Duhamel's Principle for Integrals I am not talking about Duhamel's Integral. That is something different.
There is a lot of coverage of Duhamel's Principle in the context Diff Eq, but I have a copy of "Advanced Calculus" by John M. H. Olmsted copyright 1951. In Chapter 8 page 238 there is a section on Duhamel's Principle for Integrals. It is a weird integral of a function of two variables where two different system of tags of a net are used for the two different arguments to the function.
Duhamel's Principle for Integrals. Let $f\left(t\right)$ and $g\left(t\right)$
be integrable on $\left[a,b\right]$ and let $\phi\left(x,y\right)$
be everywhere continuous. Then, in the sense of section $401$, the limit of the sum $\sum_{i=1}^{n}\phi\left(f\left(t_{i}\right),g\left(t\acute{_{i}}\right)\right)\triangle t_{i}$ where $a_{i-1}\leq t_{i}\leq a_{i}$ and $a_{i-1}\leq t_{i}^{\acute{}}\leq a_{i}$ as the norm of the net  $\Re:a=a_{0},a_{1},\cdots a_{n}=b$ tends toward
zero, exists and is equal to the definite integral  $\intop_{a}^{b}\phi\left(f\left(t\right),g\left(t\right)\right)\,dt$,
which also exits.
\begin{equation}
\lim_{\left|\Re\right|\rightarrow0}\sum_{i=1}^{n}\phi\left(f\left(t_{i}\right),g\left(t\acute{_{i}}\right)\right)\triangle t_{i}=\intop_{a}^{b}\phi\left(f\left(t\right),g\left(t\right)\right)dt
\end{equation}
The point to note in the definition in Olmsted is that $t_{i}$ and $t\acute{_{i}}$ do not have to be equal, just in the same sub-interval.
Olmsted proves Duhamel's principle for the continuous case. Olmstead uses Duhamel's Principle to prove the general formula for the length of an arc.

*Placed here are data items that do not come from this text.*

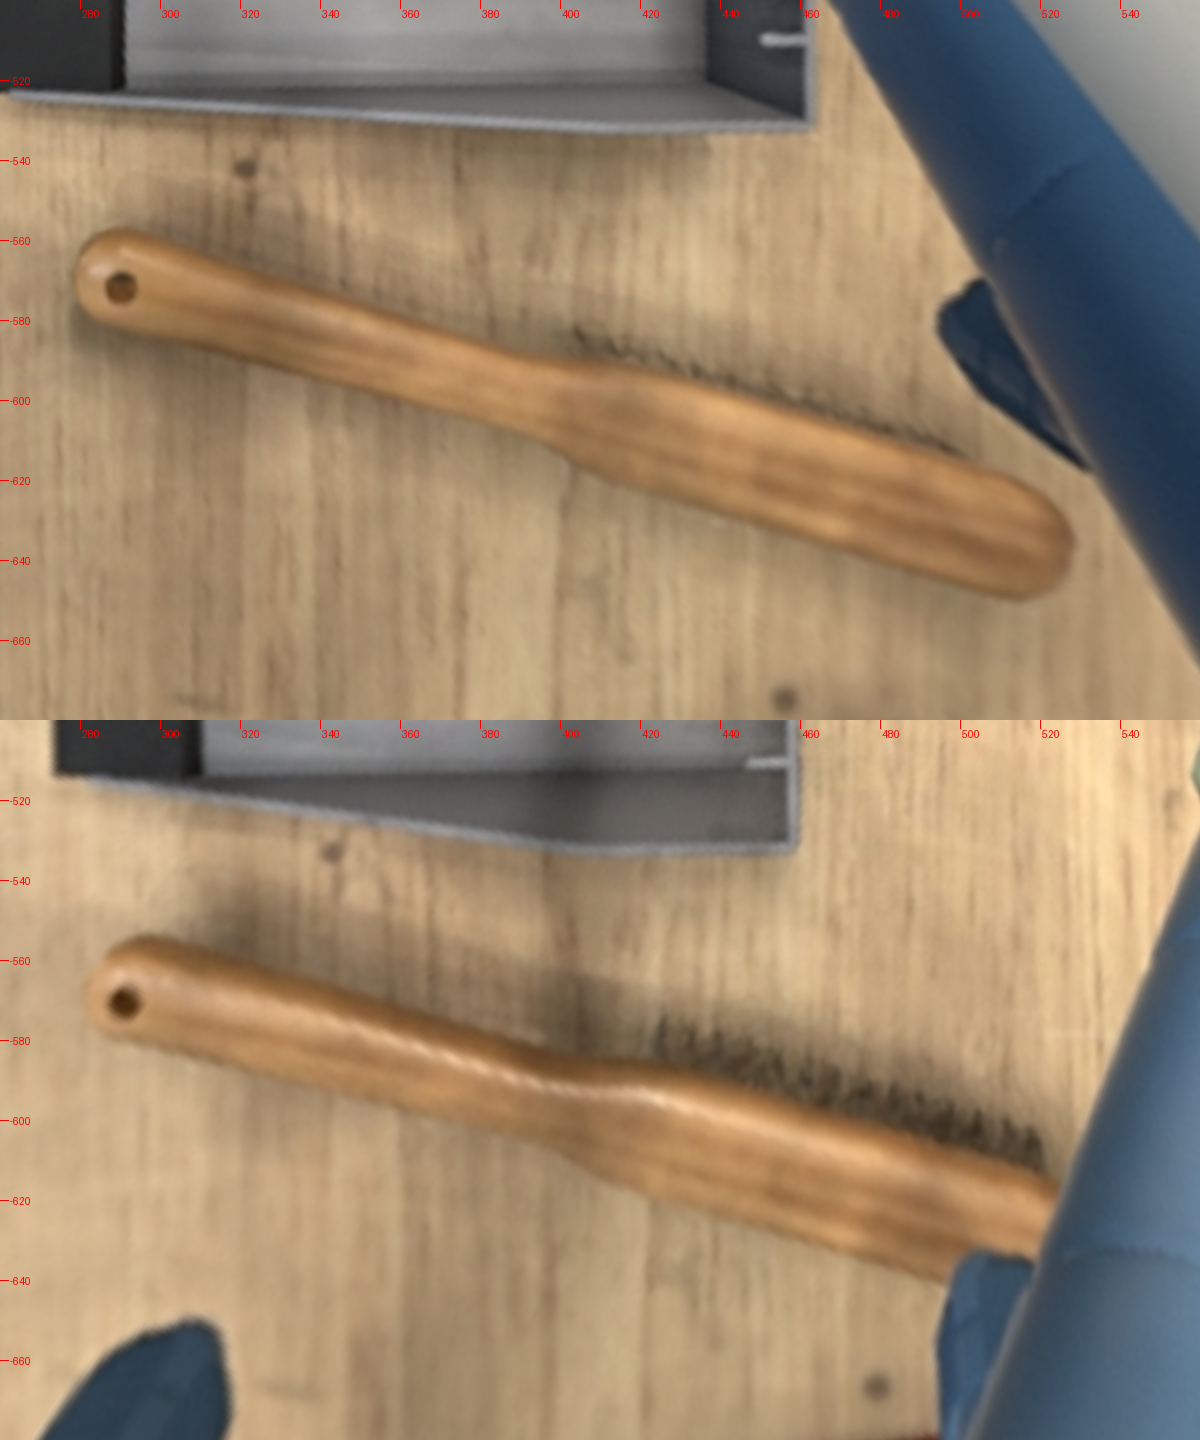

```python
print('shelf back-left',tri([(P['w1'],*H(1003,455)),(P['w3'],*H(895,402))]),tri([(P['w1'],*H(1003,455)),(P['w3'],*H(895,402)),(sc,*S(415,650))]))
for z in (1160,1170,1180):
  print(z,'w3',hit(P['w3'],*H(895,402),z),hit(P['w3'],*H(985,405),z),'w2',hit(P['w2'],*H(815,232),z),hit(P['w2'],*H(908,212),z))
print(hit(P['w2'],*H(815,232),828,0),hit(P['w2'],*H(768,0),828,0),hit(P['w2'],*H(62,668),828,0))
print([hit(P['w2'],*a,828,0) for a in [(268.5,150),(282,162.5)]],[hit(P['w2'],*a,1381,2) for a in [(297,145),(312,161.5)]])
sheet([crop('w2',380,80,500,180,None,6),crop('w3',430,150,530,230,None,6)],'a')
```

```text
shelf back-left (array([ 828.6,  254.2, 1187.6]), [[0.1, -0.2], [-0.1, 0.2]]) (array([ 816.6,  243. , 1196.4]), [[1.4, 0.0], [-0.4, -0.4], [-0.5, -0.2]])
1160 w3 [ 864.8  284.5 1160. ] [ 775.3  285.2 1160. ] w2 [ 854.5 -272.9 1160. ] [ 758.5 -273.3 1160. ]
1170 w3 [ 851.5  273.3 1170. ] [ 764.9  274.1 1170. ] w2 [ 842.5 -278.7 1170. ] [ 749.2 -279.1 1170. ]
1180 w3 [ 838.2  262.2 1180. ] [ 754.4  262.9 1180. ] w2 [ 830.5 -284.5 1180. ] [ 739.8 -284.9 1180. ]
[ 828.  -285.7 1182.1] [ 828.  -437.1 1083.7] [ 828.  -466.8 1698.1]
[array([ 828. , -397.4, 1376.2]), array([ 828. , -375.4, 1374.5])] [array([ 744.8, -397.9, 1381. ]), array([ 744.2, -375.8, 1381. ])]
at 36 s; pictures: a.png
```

I have a copy of Baby Rudin, and he proves the same formula for the length of an arc without mentioning Duhamel's Principle for Integrals. When I search the Internet for Duhamel's Principle, all the references to Duhamel's Principle are to the Diff Eq version.
Questions: 
1) Has Duhamel's Principle for Integrals gone out of style?
2) Where can I find a proof of the general case of Duhamel's Principle for Integrals?

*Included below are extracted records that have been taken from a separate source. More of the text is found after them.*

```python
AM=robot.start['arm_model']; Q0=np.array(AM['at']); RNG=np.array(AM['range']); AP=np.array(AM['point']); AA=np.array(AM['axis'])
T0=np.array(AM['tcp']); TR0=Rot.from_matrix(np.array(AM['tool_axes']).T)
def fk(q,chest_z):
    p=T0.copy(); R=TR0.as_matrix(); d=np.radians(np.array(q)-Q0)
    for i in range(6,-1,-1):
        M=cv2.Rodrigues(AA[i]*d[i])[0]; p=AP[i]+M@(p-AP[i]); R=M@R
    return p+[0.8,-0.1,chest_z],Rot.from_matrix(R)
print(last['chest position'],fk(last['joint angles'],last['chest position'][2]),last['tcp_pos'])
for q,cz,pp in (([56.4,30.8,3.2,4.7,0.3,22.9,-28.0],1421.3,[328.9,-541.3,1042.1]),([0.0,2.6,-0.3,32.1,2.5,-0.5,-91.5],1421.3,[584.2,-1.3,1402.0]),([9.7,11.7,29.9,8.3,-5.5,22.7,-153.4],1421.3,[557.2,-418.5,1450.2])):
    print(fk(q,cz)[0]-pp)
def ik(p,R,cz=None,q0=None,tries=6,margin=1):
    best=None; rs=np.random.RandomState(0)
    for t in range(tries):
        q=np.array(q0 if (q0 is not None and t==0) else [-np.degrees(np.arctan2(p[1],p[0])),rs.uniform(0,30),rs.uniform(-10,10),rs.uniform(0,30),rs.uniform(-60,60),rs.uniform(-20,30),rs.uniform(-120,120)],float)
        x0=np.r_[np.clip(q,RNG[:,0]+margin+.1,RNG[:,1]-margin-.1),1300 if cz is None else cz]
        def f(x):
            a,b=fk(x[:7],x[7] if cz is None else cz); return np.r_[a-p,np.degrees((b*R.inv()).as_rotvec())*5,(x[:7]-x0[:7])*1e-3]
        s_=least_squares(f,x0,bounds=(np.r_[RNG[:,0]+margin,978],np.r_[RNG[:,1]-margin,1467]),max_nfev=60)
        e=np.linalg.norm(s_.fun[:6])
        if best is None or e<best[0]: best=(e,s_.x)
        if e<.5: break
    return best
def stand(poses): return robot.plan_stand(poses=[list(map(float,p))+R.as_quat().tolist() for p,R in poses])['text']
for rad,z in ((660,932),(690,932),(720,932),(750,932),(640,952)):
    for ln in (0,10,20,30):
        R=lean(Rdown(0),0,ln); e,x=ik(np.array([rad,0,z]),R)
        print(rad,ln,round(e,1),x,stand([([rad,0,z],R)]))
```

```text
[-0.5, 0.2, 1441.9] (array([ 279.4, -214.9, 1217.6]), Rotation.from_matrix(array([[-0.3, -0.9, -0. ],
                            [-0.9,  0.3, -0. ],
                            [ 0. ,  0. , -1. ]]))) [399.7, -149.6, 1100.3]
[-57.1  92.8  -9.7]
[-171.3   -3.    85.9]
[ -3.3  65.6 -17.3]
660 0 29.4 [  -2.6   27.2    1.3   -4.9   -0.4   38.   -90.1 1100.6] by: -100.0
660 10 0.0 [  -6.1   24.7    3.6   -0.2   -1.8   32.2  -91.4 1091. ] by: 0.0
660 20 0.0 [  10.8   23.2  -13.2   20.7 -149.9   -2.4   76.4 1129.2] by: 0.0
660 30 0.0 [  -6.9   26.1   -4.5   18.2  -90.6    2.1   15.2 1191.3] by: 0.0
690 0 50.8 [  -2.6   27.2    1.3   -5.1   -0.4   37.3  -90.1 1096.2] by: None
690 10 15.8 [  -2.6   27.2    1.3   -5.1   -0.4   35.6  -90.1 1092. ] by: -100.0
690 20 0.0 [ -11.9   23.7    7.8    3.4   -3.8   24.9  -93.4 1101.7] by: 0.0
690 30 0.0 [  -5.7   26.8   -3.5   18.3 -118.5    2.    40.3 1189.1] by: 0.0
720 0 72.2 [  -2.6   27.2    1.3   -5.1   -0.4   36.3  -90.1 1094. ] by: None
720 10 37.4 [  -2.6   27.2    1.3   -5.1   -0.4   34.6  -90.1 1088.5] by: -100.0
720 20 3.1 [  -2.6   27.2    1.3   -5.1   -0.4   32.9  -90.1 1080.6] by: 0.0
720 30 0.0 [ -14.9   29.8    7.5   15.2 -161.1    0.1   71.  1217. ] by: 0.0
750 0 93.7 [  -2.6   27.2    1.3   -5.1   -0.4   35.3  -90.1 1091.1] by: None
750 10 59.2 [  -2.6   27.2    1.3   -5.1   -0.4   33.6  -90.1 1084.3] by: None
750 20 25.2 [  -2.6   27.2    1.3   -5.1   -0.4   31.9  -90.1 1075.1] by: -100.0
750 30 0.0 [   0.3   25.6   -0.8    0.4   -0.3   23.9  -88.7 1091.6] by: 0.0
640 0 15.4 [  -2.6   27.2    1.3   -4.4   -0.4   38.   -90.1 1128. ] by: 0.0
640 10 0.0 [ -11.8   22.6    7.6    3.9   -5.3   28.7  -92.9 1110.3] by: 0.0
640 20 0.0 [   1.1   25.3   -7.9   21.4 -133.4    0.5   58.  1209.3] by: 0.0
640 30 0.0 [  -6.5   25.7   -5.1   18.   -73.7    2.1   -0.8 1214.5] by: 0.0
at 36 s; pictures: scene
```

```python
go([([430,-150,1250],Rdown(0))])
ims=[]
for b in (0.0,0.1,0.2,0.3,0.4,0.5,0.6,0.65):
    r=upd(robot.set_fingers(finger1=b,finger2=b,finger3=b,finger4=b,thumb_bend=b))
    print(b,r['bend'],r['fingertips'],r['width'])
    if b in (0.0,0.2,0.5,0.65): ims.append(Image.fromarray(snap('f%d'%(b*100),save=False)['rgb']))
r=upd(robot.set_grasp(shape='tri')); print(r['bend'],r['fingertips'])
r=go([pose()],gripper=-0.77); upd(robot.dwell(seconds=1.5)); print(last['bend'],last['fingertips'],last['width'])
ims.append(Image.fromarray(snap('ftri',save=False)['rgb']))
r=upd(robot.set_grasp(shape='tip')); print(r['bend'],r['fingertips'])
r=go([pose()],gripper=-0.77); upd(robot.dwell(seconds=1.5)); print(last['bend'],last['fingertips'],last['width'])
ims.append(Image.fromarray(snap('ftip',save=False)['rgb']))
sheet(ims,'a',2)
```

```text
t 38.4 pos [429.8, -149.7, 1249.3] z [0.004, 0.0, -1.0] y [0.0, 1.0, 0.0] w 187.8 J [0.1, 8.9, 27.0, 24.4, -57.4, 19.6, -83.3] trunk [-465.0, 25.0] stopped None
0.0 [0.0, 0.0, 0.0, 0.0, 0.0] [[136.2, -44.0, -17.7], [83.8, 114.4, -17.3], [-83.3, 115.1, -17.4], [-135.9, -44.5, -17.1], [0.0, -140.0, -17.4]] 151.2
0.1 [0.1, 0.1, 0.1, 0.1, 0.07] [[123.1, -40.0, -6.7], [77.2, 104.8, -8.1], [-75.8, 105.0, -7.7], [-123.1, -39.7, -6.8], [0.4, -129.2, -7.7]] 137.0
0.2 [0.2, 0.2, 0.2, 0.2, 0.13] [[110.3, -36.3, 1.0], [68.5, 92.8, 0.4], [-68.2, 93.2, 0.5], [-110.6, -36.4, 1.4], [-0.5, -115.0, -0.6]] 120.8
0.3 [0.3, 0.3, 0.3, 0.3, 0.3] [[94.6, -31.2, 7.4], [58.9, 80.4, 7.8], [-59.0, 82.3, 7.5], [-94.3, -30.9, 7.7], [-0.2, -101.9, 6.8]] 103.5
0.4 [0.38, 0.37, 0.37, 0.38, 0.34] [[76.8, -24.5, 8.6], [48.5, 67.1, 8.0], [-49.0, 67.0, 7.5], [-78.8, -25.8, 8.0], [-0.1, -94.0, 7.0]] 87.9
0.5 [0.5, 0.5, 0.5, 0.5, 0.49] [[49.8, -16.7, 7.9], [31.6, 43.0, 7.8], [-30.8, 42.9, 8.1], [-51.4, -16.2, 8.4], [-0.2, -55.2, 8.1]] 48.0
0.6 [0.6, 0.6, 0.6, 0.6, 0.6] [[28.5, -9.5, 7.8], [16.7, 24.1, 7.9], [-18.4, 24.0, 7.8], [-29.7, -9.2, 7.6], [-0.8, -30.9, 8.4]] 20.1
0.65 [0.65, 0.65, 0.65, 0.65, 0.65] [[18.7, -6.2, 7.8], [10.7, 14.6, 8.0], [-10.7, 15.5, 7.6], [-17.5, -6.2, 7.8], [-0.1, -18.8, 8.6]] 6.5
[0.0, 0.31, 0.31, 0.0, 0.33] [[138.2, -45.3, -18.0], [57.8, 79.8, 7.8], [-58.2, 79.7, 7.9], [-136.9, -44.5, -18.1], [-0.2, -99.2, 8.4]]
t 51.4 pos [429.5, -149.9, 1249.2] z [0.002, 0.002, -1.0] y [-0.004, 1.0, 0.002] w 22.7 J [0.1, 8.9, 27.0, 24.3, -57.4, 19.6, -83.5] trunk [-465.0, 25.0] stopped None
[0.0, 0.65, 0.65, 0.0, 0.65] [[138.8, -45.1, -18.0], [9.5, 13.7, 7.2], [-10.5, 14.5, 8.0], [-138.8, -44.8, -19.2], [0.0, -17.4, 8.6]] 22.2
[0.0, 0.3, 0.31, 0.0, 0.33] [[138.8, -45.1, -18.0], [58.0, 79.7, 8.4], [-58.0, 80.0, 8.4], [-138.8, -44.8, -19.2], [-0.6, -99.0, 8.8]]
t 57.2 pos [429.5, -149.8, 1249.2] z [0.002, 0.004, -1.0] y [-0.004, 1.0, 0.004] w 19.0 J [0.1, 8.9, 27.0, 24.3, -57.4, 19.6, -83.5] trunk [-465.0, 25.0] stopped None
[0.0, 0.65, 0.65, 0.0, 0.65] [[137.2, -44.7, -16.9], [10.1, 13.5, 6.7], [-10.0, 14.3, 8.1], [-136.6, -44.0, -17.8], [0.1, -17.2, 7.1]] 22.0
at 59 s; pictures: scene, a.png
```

3) What is the relationship between Duhamel's Principle for Integrals and the Diff EQ version of Duhamel's Principle?
 A: The proof of Duhamel Principle is based on the following criterion of Riemann integrability given by Riemann himself:

Criterion for Riemann Integrability: Let the function $f:[a, b] \to\mathbb {R} $ be bounded on $[a, b] $. Then $f$ is Riemann integrable on $[a, b] $ if and only if for any given positive real numbers $\epsilon, \sigma$ we can find a positive real number $\delta$ such that for any partition (net) $P$ of $[a, b] $ with norm (mesh) $||P||<\delta$ the subintervals of $P$ on which the oscillation of $f$ is at least $\sigma$ have a total combined length less than $\epsilon$.

The above theorem is a precursor to the famous criterion given by Lebesgue which says that a bounded function is Riemann integrable on a closed interval if and only if the set of its discontinuities on this interval is of measure zero.

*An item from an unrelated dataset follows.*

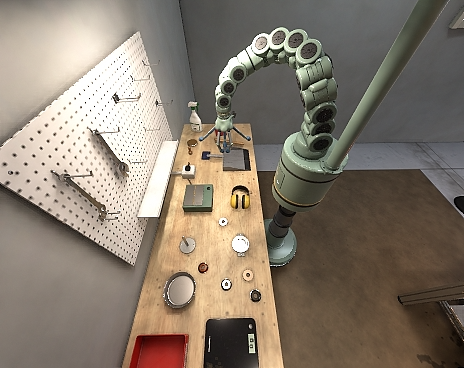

Let's assume that functions $f, g$ from $[a, b] $ to $\mathbb {R} $ are Riemann integrable on $[a, b] $ and the function $\phi:\mathbb{R} ^2\to\mathbb {R} $ is continuous on $\mathbb {R} ^2$. Then using the above criterion or Lebesgue's criterion we can show that the function $F:[a, b] \to\mathbb{R} $ defined by $F(x) =\phi(f(x), g(x)) $ is Riemann integrable on $[a, b] $.
Let's start with an arbitrary $\epsilon >0$. Let $A, B$ be positive upper bounds for $|f|, |g|$ on $[a, b] $ respectively and let $M$ be a positive upper bound for $|\phi|$ on the rectanglular region $\mathcal{R} $ with diagonal points $(-A, - B), (A, B) $. We are supposed to find a $\delta>0$ such that for all partitions $P=\{x_0,x_1,x_2,\dots ,x_n\} $ of $[a, b] $ with norm $||P||<\delta $ we have $$\left|\sum_{i=1}^{n}\phi(f(t_i),g(t'_i))(x_i-x_{i-1})-\int_{a} ^{b} \phi(f(x), g(x)) \, dx\right|<\epsilon \tag{1}$$ for any two sets of tags $t_i, t'_i\in[x_{i-1},x_i]$.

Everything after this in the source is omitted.